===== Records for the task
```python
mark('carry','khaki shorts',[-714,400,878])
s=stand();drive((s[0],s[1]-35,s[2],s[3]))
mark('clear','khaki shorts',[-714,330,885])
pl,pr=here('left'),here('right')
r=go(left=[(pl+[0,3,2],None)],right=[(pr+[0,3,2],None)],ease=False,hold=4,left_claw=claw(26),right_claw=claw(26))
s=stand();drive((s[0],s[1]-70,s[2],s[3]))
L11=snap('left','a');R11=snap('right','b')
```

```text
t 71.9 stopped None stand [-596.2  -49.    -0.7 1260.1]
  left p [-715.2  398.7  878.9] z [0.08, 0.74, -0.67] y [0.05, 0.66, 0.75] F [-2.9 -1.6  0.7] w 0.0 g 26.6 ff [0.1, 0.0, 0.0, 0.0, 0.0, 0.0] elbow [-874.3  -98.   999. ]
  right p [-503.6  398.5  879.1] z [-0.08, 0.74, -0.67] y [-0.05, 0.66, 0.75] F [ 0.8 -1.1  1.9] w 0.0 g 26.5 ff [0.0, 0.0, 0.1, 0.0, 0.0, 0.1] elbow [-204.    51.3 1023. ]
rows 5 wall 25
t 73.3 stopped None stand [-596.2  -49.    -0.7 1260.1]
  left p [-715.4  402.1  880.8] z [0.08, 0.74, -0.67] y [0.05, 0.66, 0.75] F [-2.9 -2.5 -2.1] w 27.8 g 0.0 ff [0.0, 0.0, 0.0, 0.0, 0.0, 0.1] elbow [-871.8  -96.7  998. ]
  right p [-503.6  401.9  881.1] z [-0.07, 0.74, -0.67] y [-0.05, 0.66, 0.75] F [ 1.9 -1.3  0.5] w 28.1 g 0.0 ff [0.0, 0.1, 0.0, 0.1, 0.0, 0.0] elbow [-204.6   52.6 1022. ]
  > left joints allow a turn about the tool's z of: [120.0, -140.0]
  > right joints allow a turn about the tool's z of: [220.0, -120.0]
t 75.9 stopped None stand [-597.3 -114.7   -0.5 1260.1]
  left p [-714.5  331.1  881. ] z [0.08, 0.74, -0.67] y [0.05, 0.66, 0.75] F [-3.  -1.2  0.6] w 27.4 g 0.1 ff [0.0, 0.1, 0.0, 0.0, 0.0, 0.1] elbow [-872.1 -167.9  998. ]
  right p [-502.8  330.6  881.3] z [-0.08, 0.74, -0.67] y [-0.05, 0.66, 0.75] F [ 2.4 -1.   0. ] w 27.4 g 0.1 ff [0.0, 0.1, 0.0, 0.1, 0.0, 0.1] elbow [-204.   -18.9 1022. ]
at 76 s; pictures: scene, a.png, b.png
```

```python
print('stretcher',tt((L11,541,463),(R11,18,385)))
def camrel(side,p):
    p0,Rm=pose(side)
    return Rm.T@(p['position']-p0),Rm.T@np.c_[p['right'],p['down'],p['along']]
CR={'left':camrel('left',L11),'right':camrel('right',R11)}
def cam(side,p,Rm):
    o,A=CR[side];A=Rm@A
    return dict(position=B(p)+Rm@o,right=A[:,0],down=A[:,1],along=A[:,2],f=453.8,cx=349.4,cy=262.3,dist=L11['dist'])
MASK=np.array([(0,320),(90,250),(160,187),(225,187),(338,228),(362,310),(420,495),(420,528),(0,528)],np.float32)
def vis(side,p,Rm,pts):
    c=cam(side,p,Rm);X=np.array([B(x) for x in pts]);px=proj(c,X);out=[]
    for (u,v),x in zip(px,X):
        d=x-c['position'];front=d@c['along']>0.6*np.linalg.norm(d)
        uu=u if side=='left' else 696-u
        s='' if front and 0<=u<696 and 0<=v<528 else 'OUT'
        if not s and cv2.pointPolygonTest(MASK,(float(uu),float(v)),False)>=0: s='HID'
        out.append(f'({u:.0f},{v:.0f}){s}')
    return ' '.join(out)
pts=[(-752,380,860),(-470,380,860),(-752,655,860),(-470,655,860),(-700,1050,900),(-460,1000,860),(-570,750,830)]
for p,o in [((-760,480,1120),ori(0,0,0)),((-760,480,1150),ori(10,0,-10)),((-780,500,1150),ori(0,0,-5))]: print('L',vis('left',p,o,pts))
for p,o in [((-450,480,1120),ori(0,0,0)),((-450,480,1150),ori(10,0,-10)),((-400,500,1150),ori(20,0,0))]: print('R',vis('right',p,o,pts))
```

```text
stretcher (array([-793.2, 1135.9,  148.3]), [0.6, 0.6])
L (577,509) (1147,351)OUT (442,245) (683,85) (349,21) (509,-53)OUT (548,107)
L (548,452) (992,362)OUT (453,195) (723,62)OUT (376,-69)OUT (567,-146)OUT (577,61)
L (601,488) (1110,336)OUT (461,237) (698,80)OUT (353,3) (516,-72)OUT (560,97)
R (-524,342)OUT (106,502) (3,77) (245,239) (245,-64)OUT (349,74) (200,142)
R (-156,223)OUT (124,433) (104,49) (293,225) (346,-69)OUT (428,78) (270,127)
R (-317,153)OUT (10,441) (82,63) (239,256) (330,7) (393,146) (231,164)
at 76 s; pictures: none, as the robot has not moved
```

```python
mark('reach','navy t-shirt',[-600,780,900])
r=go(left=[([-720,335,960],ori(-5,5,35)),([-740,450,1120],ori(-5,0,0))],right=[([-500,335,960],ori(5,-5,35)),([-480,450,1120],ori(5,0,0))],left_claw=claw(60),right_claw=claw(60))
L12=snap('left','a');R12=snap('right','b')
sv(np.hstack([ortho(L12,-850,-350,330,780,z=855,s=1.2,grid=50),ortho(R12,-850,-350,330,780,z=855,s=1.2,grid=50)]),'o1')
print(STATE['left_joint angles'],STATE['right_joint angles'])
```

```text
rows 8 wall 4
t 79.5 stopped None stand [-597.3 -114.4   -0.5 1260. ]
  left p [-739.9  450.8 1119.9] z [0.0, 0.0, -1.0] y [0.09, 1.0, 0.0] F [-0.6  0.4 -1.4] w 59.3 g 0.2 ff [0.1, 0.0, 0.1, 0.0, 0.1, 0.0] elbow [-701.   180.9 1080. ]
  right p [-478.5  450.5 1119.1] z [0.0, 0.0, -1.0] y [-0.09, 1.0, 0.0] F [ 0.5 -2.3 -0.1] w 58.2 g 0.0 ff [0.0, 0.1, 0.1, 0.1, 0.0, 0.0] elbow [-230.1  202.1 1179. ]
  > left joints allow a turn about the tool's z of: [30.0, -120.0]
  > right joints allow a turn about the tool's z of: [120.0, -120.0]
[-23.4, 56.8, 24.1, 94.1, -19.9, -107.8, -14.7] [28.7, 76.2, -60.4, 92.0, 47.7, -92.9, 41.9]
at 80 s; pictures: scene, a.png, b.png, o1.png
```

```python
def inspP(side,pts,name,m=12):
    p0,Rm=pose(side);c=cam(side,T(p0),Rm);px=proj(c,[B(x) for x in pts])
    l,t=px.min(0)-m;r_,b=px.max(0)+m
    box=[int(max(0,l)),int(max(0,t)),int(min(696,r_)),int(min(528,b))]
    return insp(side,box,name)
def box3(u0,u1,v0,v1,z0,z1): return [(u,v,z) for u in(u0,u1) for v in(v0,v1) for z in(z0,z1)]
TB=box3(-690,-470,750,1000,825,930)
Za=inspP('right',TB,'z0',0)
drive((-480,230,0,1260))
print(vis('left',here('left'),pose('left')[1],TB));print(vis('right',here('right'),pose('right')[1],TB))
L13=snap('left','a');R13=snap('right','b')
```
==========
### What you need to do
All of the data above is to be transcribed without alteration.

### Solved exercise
```python
mark('carry','khaki shorts',[-714,400,878])
s=stand();drive((s[0],s[1]-35,s[2],s[3]))
mark('clear','khaki shorts',[-714,330,885])
pl,pr=here('left'),here('right')
r=go(left=[(pl+[0,3,2],None)],right=[(pr+[0,3,2],None)],ease=False,hold=4,left_claw=claw(26),right_claw=claw(26))
s=stand();drive((s[0],s[1]-70,s[2],s[3]))
L11=snap('left','a');R11=snap('right','b')
```

```text
t 71.9 stopped None stand [-596.2  -49.    -0.7 1260.1]
  left p [-715.2  398.7  878.9] z [0.08, 0.74, -0.67] y [0.05, 0.66, 0.75] F [-2.9 -1.6  0.7] w 0.0 g 26.6 ff [0.1, 0.0, 0.0, 0.0, 0.0, 0.0] elbow [-874.3  -98.   999. ]
  right p [-503.6  398.5  879.1] z [-0.08, 0.74, -0.67] y [-0.05, 0.66, 0.75] F [ 0.8 -1.1  1.9] w 0.0 g 26.5 ff [0.0, 0.0, 0.1, 0.0, 0.0, 0.1] elbow [-204.    51.3 1023. ]
rows 5 wall 25
t 73.3 stopped None stand [-596.2  -49.    -0.7 1260.1]
  left p [-715.4  402.1  880.8] z [0.08, 0.74, -0.67] y [0.05, 0.66, 0.75] F [-2.9 -2.5 -2.1] w 27.8 g 0.0 ff [0.0, 0.0, 0.0, 0.0, 0.0, 0.1] elbow [-871.8  -96.7  998. ]
  right p [-503.6  401.9  881.1] z [-0.07, 0.74, -0.67] y [-0.05, 0.66, 0.75] F [ 1.9 -1.3  0.5] w 28.1 g 0.0 ff [0.0, 0.1, 0.0, 0.1, 0.0, 0.0] elbow [-204.6   52.6 1022. ]
  > left joints allow a turn about the tool's z of: [120.0, -140.0]
  > right joints allow a turn about the tool's z of: [220.0, -120.0]
t 75.9 stopped None stand [-597.3 -114.7   -0.5 1260.1]
  left p [-714.5  331.1  881. ] z [0.08, 0.74, -0.67] y [0.05, 0.66, 0.75] F [-3.  -1.2  0.6] w 27.4 g 0.1 ff [0.0, 0.1, 0.0, 0.0, 0.0, 0.1] elbow [-872.1 -167.9  998. ]
  right p [-502.8  330.6  881.3] z [-0.08, 0.74, -0.67] y [-0.05, 0.66, 0.75] F [ 2.4 -1.   0. ] w 27.4 g 0.1 ff [0.0, 0.1, 0.0, 0.1, 0.0, 0.1] elbow [-204.   -18.9 1022. ]
at 76 s; pictures: scene, a.png, b.png
```

```python
print('stretcher',tt((L11,541,463),(R11,18,385)))
def camrel(side,p):
    p0,Rm=pose(side)
    return Rm.T@(p['position']-p0),Rm.T@np.c_[p['right'],p['down'],p['along']]
CR={'left':camrel('left',L11),'right':camrel('right',R11)}
def cam(side,p,Rm):
    o,A=CR[side];A=Rm@A
    return dict(position=B(p)+Rm@o,right=A[:,0],down=A[:,1],along=A[:,2],f=453.8,cx=349.4,cy=262.3,dist=L11['dist'])
MASK=np.array([(0,320),(90,250),(160,187),(225,187),(338,228),(362,310),(420,495),(420,528),(0,528)],np.float32)
def vis(side,p,Rm,pts):
    c=cam(side,p,Rm);X=np.array([B(x) for x in pts]);px=proj(c,X);out=[]
    for (u,v),x in zip(px,X):
        d=x-c['position'];front=d@c['along']>0.6*np.linalg.norm(d)
        uu=u if side=='left' else 696-u
        s='' if front and 0<=u<696 and 0<=v<528 else 'OUT'
        if not s and cv2.pointPolygonTest(MASK,(float(uu),float(v)),False)>=0: s='HID'
        out.append(f'({u:.0f},{v:.0f}){s}')
    return ' '.join(out)
pts=[(-752,380,860),(-470,380,860),(-752,655,860),(-470,655,860),(-700,1050,900),(-460,1000,860),(-570,750,830)]
for p,o in [((-760,480,1120),ori(0,0,0)),((-760,480,1150),ori(10,0,-10)),((-780,500,1150),ori(0,0,-5))]: print('L',vis('left',p,o,pts))
for p,o in [((-450,480,1120),ori(0,0,0)),((-450,480,1150),ori(10,0,-10)),((-400,500,1150),ori(20,0,0))]: print('R',vis('right',p,o,pts))
```

```text
stretcher (array([-793.2, 1135.9,  148.3]), [0.6, 0.6])
L (577,509) (1147,351)OUT (442,245) (683,85) (349,21) (509,-53)OUT (548,107)
L (548,452) (992,362)OUT (453,195) (723,62)OUT (376,-69)OUT (567,-146)OUT (577,61)
L (601,488) (1110,336)OUT (461,237) (698,80)OUT (353,3) (516,-72)OUT (560,97)
R (-524,342)OUT (106,502) (3,77) (245,239) (245,-64)OUT (349,74) (200,142)
R (-156,223)OUT (124,433) (104,49) (293,225) (346,-69)OUT (428,78) (270,127)
R (-317,153)OUT (10,441) (82,63) (239,256) (330,7) (393,146) (231,164)
at 76 s; pictures: none, as the robot has not moved
```

```python
mark('reach','navy t-shirt',[-600,780,900])
r=go(left=[([-720,335,960],ori(-5,5,35)),([-740,450,1120],ori(-5,0,0))],right=[([-500,335,960],ori(5,-5,35)),([-480,450,1120],ori(5,0,0))],left_claw=claw(60),right_claw=claw(60))
L12=snap('left','a');R12=snap('right','b')
sv(np.hstack([ortho(L12,-850,-350,330,780,z=855,s=1.2,grid=50),ortho(R12,-850,-350,330,780,z=855,s=1.2,grid=50)]),'o1')
print(STATE['left_joint angles'],STATE['right_joint angles'])
```

```text
rows 8 wall 4
t 79.5 stopped None stand [-597.3 -114.4   -0.5 1260. ]
  left p [-739.9  450.8 1119.9] z [0.0, 0.0, -1.0] y [0.09, 1.0, 0.0] F [-0.6  0.4 -1.4] w 59.3 g 0.2 ff [0.1, 0.0, 0.1, 0.0, 0.1, 0.0] elbow [-701.   180.9 1080. ]
  right p [-478.5  450.5 1119.1] z [0.0, 0.0, -1.0] y [-0.09, 1.0, 0.0] F [ 0.5 -2.3 -0.1] w 58.2 g 0.0 ff [0.0, 0.1, 0.1, 0.1, 0.0, 0.0] elbow [-230.1  202.1 1179. ]
  > left joints allow a turn about the tool's z of: [30.0, -120.0]
  > right joints allow a turn about the tool's z of: [120.0, -120.0]
[-23.4, 56.8, 24.1, 94.1, -19.9, -107.8, -14.7] [28.7, 76.2, -60.4, 92.0, 47.7, -92.9, 41.9]
at 80 s; pictures: scene, a.png, b.png, o1.png
```

```python
def inspP(side,pts,name,m=12):
    p0,Rm=pose(side);c=cam(side,T(p0),Rm);px=proj(c,[B(x) for x in pts])
    l,t=px.min(0)-m;r_,b=px.max(0)+m
    box=[int(max(0,l)),int(max(0,t)),int(min(696,r_)),int(min(528,b))]
    return insp(side,box,name)
def box3(u0,u1,v0,v1,z0,z1): return [(u,v,z) for u in(u0,u1) for v in(v0,v1) for z in(z0,z1)]
TB=box3(-690,-470,750,1000,825,930)
Za=inspP('right',TB,'z0',0)
drive((-480,230,0,1260))
print(vis('left',here('left'),pose('left')[1],TB));print(vis('right',here('right'),pose('right')[1],TB))
L13=snap('left','a');R13=snap('right','b')
```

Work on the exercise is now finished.